In principal, yes. The problem is, that in my case, it is not trivial to perform this segmentation because of the variety of website designs. So, sometimes I have my ideal information block as one example segment, sometimes the crucial information will enter one by one in separate examples.

In short the question was more of a "Is it worth the time of improving the segmentation, or how much will the algorithm still benefit from (sometimes) the 1-2 word examples only consisting of a PLZ or cityname for example?"

I know, without surrounding structure my pattern-based augmentation will be limited for this cases...

I don't want to stretch your patience with me but regarding this last aspect I will like to come back to the initial workflow question: I guess it would it be wiser to plug in my (roughly cleaned, stripped of scripts etc.) html documents AS A WHOLE into my jsonl training dataset "text"-entries and embed the segmentation in my model?
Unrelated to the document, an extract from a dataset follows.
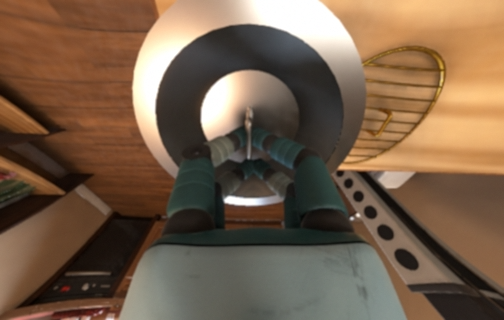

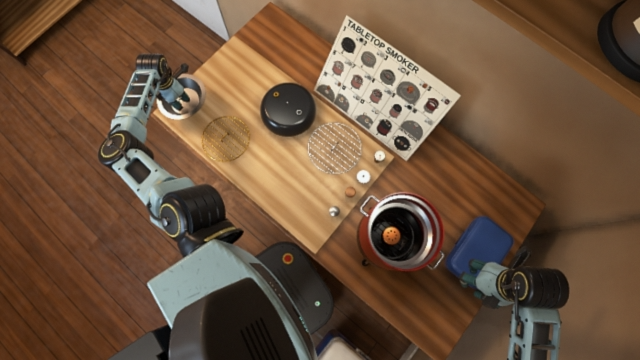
So far, I used a blank model, only with tokenization and the added NER. Please correct me if I'm wrong, but my possibilties here seem to be:

  • I could add a sentencizer or a custom component to split my html-doc into my information segments as sentences in a rule based fashion

  • I could add a parser to base the sentence/segment selection on. But then I still can't use one of your prebuilt models, because I don't have a "normal" syntactic structure in my documents and would have to manually train one... so I don't think this would be the way to go here...

One last question:
If my model would manage to split the docs in sentences, would prodigy display these for annotation tasks or still the whole doc? In the end, I want to have a model that I can give a whole document and get the NER, so I'm still confused which step to add to the model and which step to a custom recipe.

Cheers
Kevin

Ah, I think I understand better now.

Your training process will definitely suffer if you have a lot of segmentation errors in your data. My suggestion would be to find a very conservative segmentation policy that very rarely over-segments, so you can work on somewhat more convenient chunks, without introducing errors from relevant entities being split over documents. You can also try just not segmenting the texts. You’ll have to scroll a little bit, but it should still work.
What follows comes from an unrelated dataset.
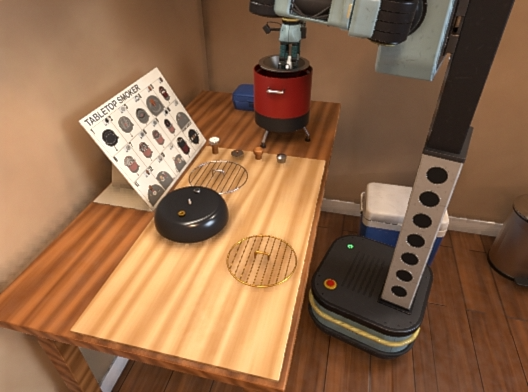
One thing to keep in mind is that you’ll need some way to create entirely correct annotations, for evaluation. The evaluation set shouldn’t have errors in it from the segmentation — otherwise you’ll have no way of estimating how many errors the segmentation is actually introducing. You’ll also want a dataset that lets you evaluate future efforts to improve the segmentation.
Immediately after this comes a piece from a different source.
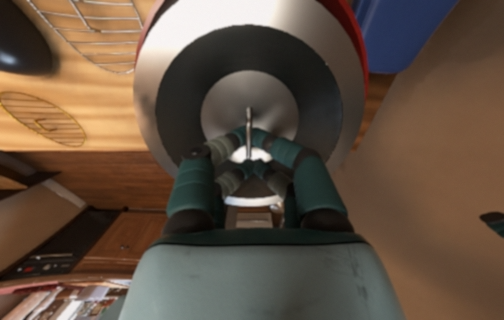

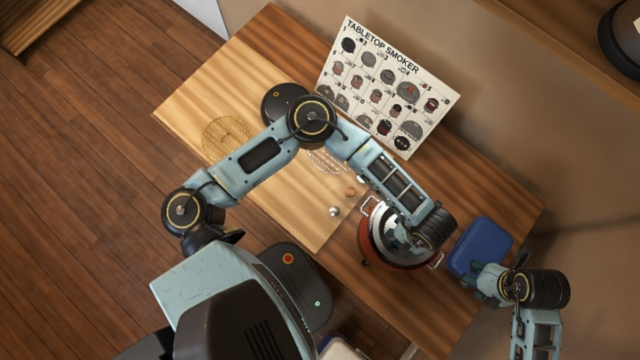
If you can’t easily make rules that don’t over-segment, and it’s impractical to work on the unsegmented documents, one solution is to have a fix-up process that you do at the end, possibly just in a text editor. You could use the “reject” button to mark that there’s a segmentation error, and then have some sort of process to repair the problems when you’re done annotating. The repair process could be manual or a script, depending on the nature of the problem and how you’ve managed to mark it.

Thank you Matt, this cleared up my general workflow questions!